Twee avonden heb ik afgelopen week vanuit een soort beroepsdeformatie van het eerste naar het tweede naar het derde voetbalprogramma zitten zappen.
Ieder zijn hobby, maar ik heb alweer helemaal genoeg van dat oeverloze geouwehoer. Wedstrijden wil ik nog wel zien, maar voor dat gemauw pas ik. Mijn pratende collega’s – die irritante zeurpiet Maalderink voorop – zijn erg, de spelers de overtreffende trap van onecht en gemaakt.
Als er een aan het woord komt, krijg ik jeuk, kromme tenen en een ziekmakende heimwee naar Berry van Aerle. Waren ze, net als Berry, allemaal maar honderd procent zichzelf, in plaats van marionetten op schoot bij die buiksprekende mediatrainers van de KNVB.
Ik hou voor altijd en eeuwig van Berry. Om die ene uitspraak, pardoes van onder zijn snor in de microfoon gebeten, na de zoveelste draak van een kwalificatieduel: ‘Het was kut.’
Ik krijg er acuut nog veel meer heimwee van. Heimwee naar voetballers die gewoon zeiden wat ze dachten in plaats van op iedere vraag zorgvuldig de rituelen af te werken die erin gehamerd zijn op mediatrainingen. Fronsend, want het is wel erg moeilijk.
Hoe moest dat ook alweer? O ja: diep ademhalen, langzaam tot tien tellen, bedachtzaam naar boven kijken, de ogen langzaam richting interviewer, nog een keer ademhalen. Daarna rustig beginnen te praten, maar vooral niet veel zeggen.
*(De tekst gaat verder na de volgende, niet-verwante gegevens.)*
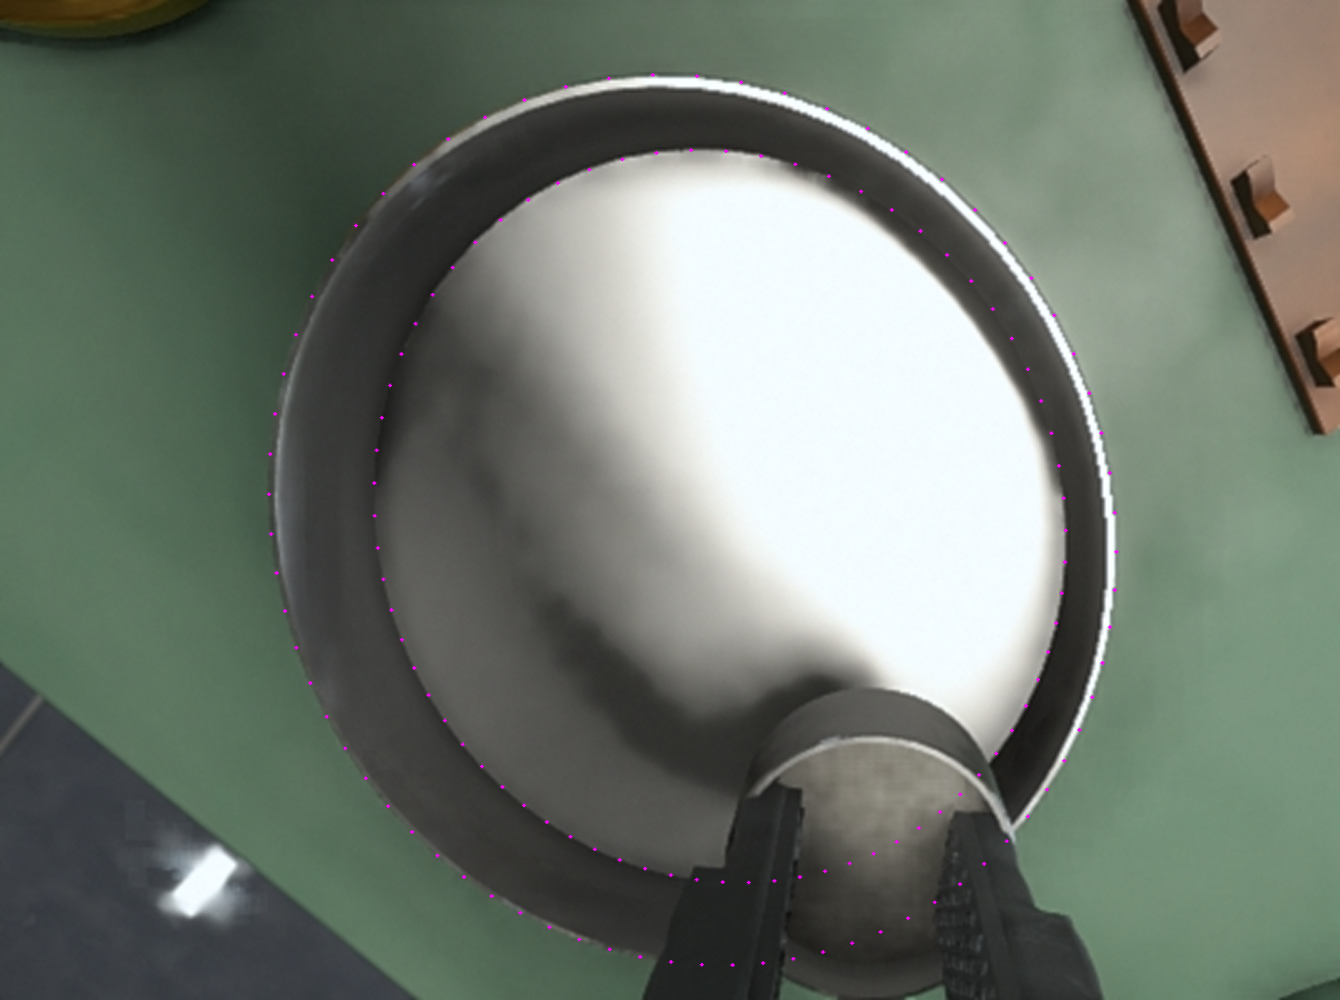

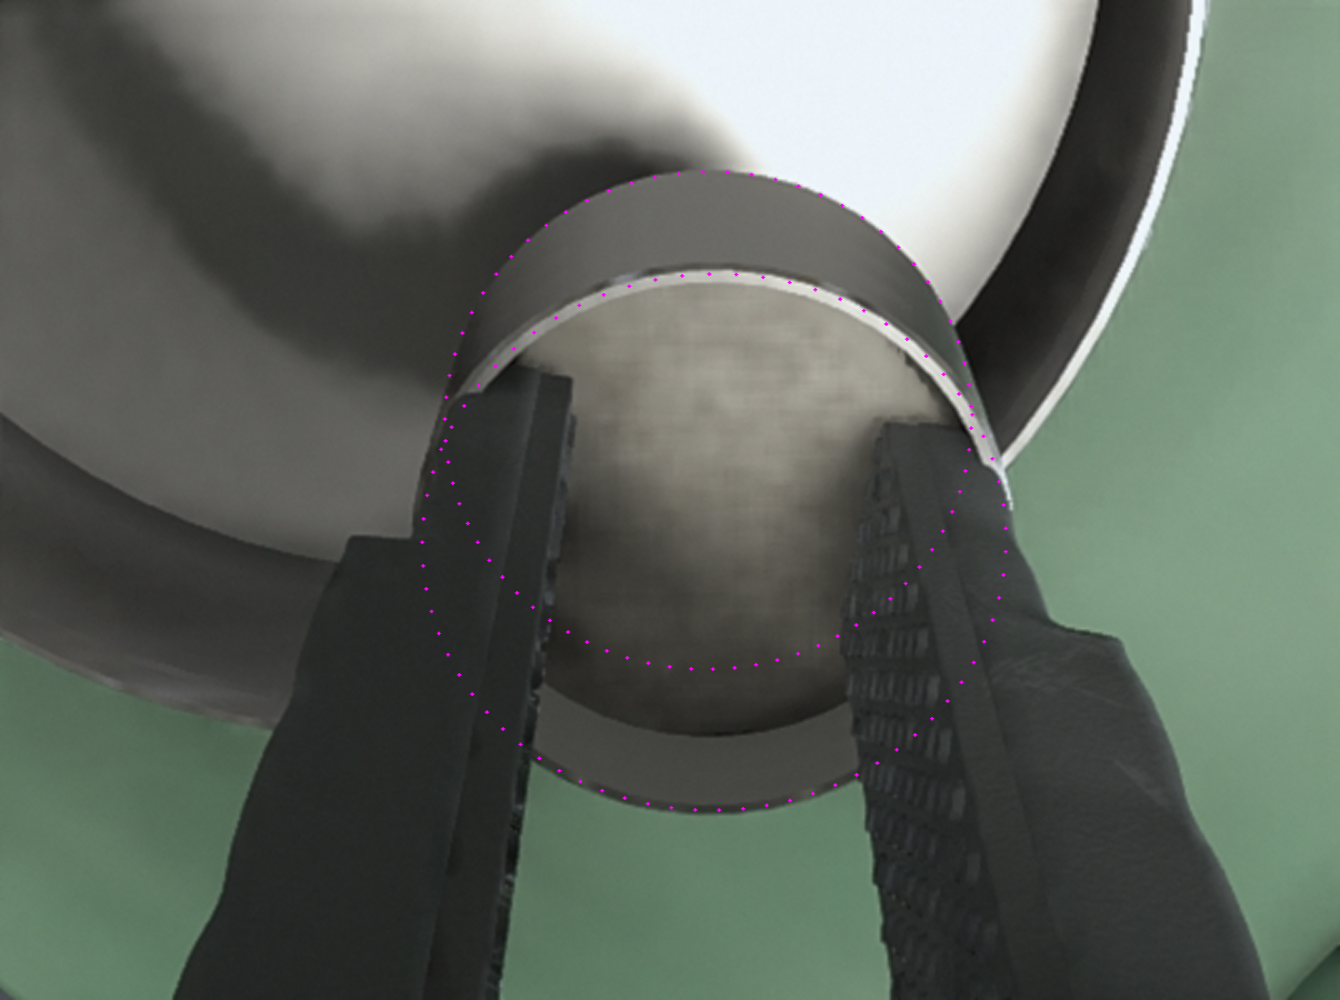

Twee goede antwoorden op iedere moeilijke vraag: ‘Dat zijn jouw woorden’ of ‘Dat zou ik zo niet willen zeggen’. Als die Maalderink of een van die andere kloothommels door blijven zeuren vooral niet kwaad worden. Nooit kwaad worden! Blijven glimlachen! Ook al proberen ze het bloed onder je nagels vandaan te halen, gewoon blijven glimlachen, en weer terug naar die twee goede antwoorden. Nou nog een keer.
Gaap. Ik weet nog wel een goede mediatrainer voor de KNVB.
Waar is Berry?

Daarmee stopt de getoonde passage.